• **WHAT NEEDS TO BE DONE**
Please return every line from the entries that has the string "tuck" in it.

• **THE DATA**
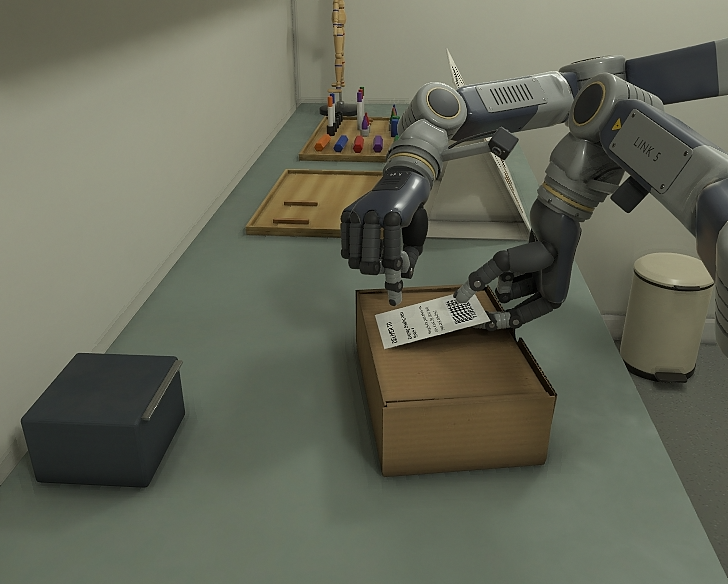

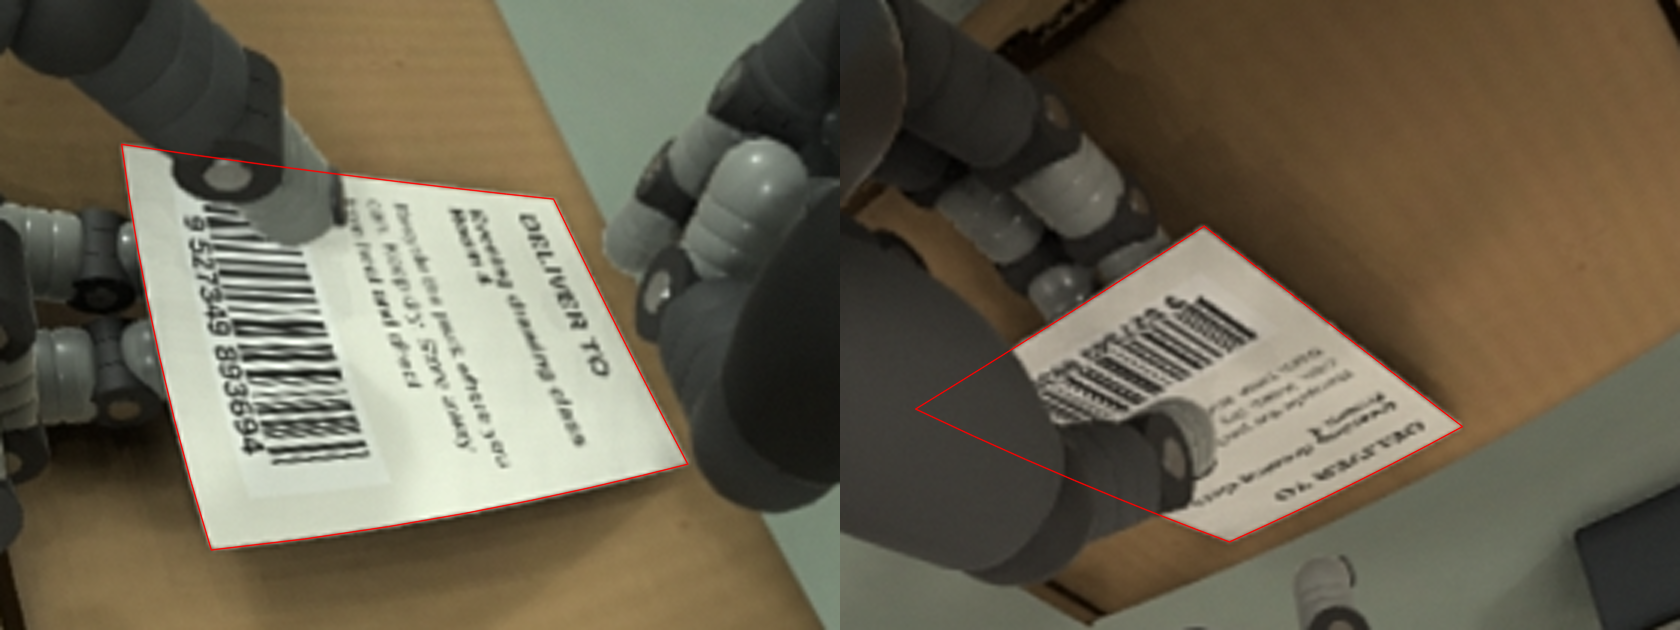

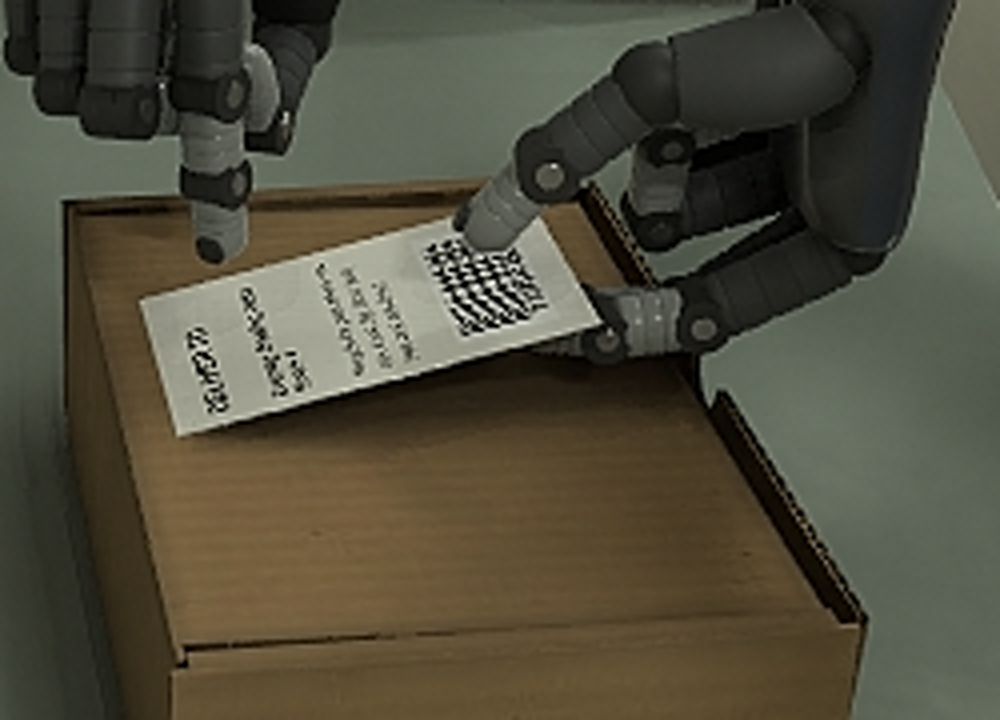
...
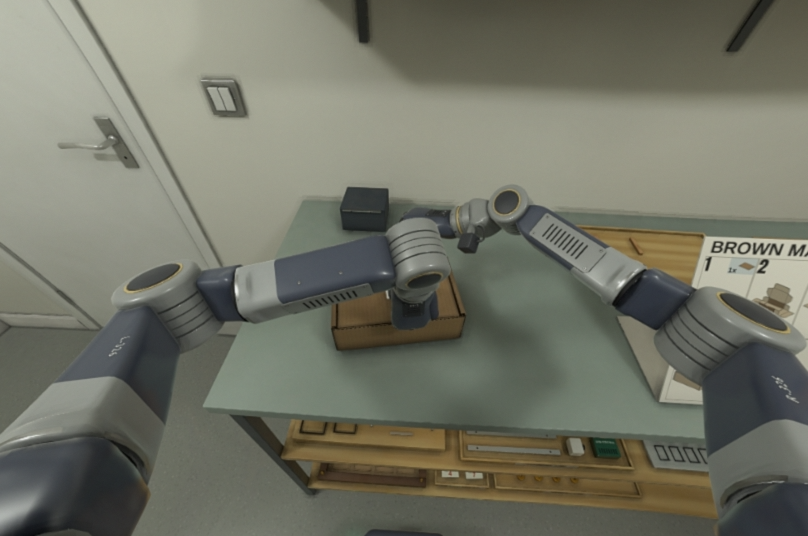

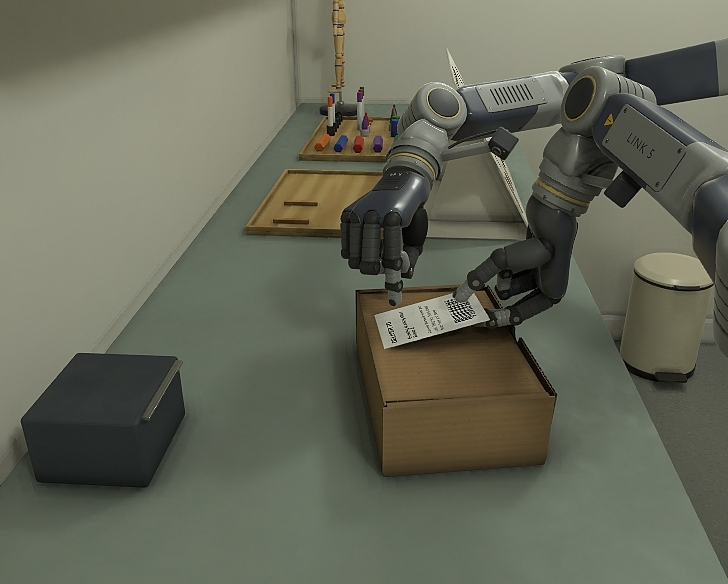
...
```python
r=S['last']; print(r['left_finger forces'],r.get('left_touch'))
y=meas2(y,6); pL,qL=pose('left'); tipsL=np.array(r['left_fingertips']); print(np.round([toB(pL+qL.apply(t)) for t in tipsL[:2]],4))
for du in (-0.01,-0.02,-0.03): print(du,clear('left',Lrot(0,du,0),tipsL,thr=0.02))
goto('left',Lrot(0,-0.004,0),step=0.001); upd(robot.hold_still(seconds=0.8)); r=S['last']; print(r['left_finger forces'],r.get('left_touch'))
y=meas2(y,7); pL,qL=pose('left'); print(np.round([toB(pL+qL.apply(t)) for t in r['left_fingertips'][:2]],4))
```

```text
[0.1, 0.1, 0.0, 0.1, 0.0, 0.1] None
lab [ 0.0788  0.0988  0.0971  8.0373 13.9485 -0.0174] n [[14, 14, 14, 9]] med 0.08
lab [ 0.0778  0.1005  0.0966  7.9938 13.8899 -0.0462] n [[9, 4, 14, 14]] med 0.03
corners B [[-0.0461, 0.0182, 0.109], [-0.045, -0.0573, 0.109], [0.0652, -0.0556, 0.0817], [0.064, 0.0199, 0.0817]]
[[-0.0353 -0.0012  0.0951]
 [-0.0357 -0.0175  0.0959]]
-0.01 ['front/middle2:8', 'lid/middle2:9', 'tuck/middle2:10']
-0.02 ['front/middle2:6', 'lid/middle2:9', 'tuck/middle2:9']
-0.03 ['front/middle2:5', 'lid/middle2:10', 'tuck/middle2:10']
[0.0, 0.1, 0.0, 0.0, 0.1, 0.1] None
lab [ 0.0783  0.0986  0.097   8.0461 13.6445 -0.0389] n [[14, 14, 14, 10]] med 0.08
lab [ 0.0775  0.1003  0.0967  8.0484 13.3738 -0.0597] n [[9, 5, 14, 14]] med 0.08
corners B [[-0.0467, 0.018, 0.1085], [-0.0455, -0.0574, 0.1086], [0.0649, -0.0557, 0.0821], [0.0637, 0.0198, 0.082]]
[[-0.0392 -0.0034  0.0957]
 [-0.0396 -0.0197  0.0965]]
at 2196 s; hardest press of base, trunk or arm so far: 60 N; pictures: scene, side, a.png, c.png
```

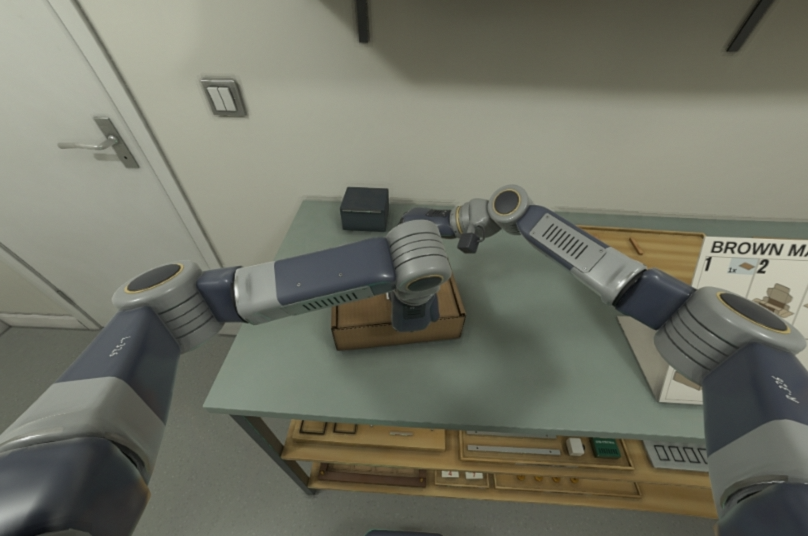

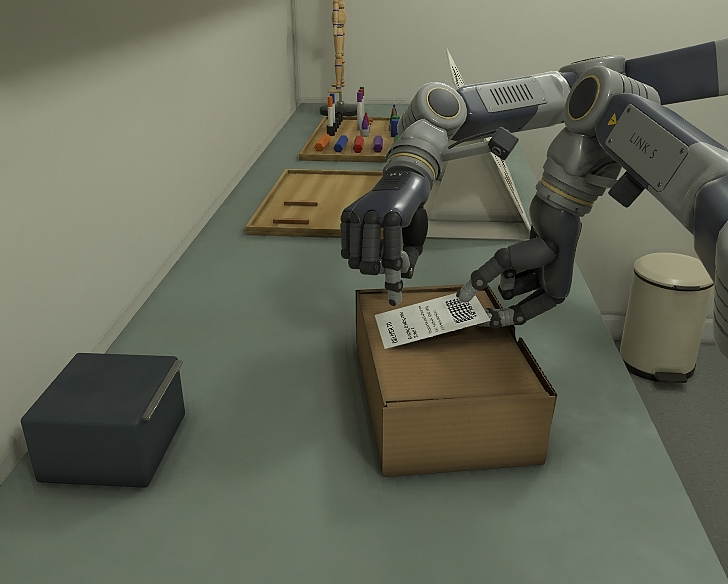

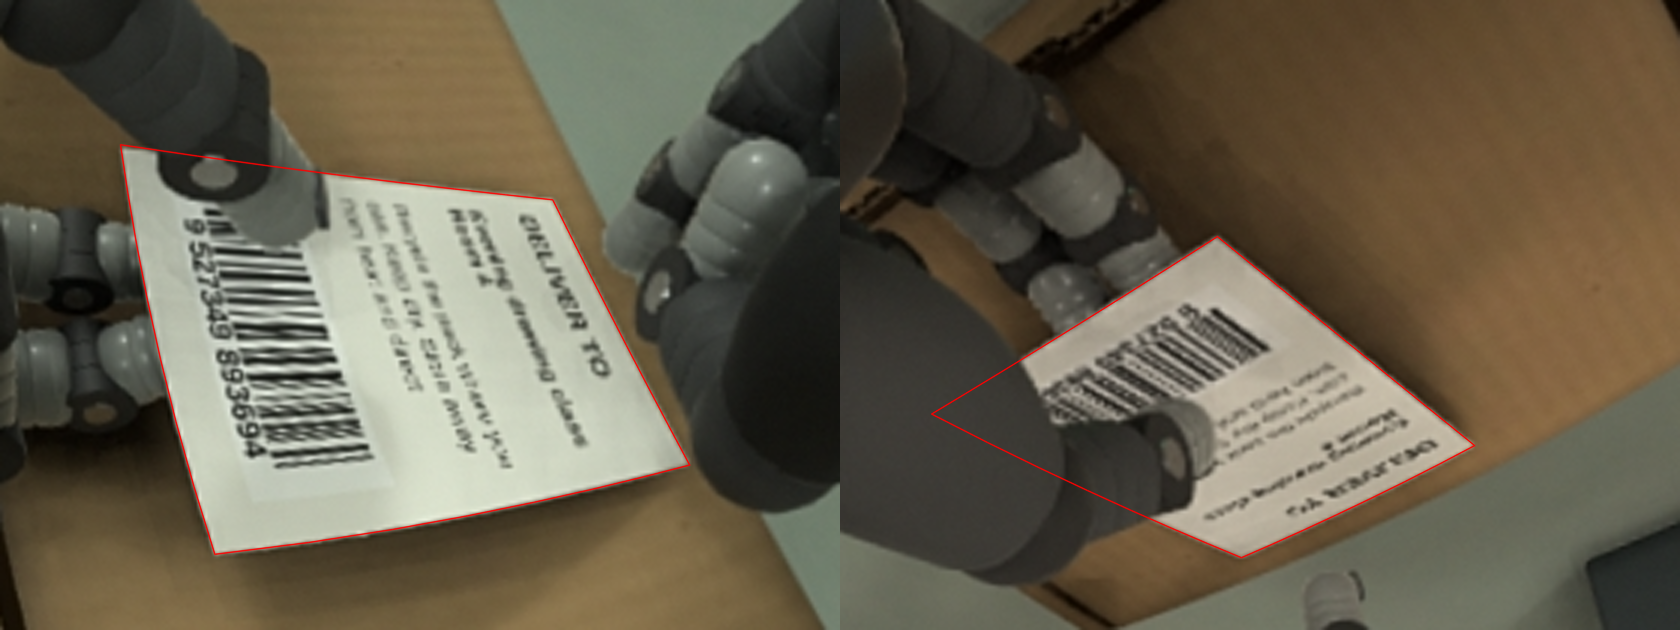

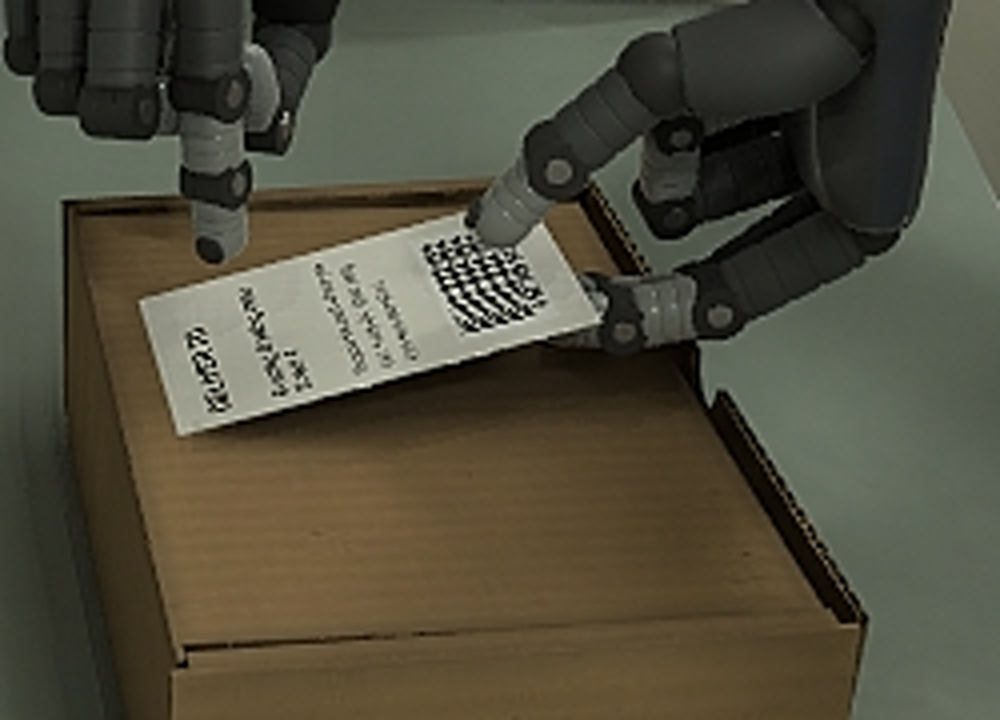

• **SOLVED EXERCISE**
-0.01 ['front/middle2:8', 'lid/middle2:9', 'tuck/middle2:10']
-0.02 ['front/middle2:6', 'lid/middle2:9', 'tuck/middle2:9']
-0.03 ['front/middle2:5', 'lid/middle2:10', 'tuck/middle2:10']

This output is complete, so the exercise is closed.